Le 18 septembre dernier, M. Legault a demandé aux partis fédéraux investis dans la campagne électorale fédérale en cours à s’engager à respecter l’autonomie du Québec s’ils étaient portés au pouvoir. Réagissant à cette intervention, le chef du Parti conservateur, Andrew Scheer, a réitéré qu’il n’entendait pas contester la loi québécoise sur la laïcité en cas de victoire. Un engagement qu’a préféré ne pas prendre le Premier ministre canadien, Justin Trudeau, ne jurant que par les droits individuels. Dans tous les cas, François Côté voit dans cette requête de François Legault une preuve supplémentaire de son programme autonomiste:
«Ce n’est rien de moins qu’une réaffirmation du modèle national et sociologique distinct au Québec en matière de laïcité […]. Aujourd’hui, François Legault semble résolument nationaliste, et je crois sincèrement qu’il considère qu’il y a des gains à faire pour le Québec au sein de la fédération», a poursuivi l’avocat qui intervient régulièrement dans les médias francophones.
Maître François Côté ne croit pas à la thèse d’obscurs desseins souverainistes du Premier ministre. Une hypothèse aux accents quelque peu machiavéliques, fréquemment évoquée sur les réseaux sociaux. En revanche, il estime que l’ingérence d’Ottawa dans des dossiers comme la laïcité et la langue française pourrait forcer le gouvernement Legault à adopter une posture proche de celles des anciens Premiers ministres souverainistes:
«Je ne crois pas que François Legault ait un programme souverainiste secret, mais plutôt qu’il est sincèrement un fédéraliste-nationaliste. Cela dit, pourrait-il renouer avec l’idée d’un souverainisme de coalition transpartisane, comme celui qui a marqué l’époque des anciens Premiers ministres René Lévesque et Jacques Parizeau?

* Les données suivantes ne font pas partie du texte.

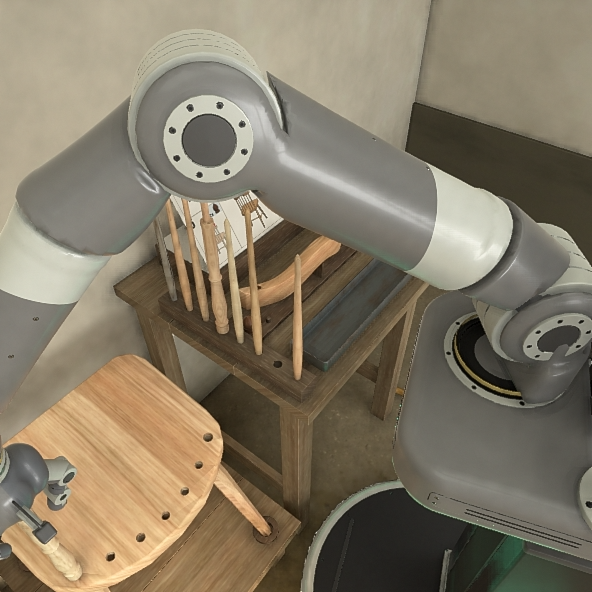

Je n’exclurais certainement pas cette possibilité, surtout si vient encore le temps de défendre la survie du Québec par rapport à un cadre fédératif qui deviendrait étouffant», a tranché Maître Côté.
Le 21 octobre prochain, un nouveau gouvernement fédéral sera choisi par les électeurs. La reconduite des Libéraux de Trudeau ou l’élection d’un autre parti pourrait rapidement changer la dynamique entre Québec et Ottawa. Généralement considérés comme plus à l’écoute des intérêts du Québec, les Conservateurs de Scheer pourraient bien contribuer à apaiser ces tensions, qui sont finalement aussi anciennes que l’histoire du Canada.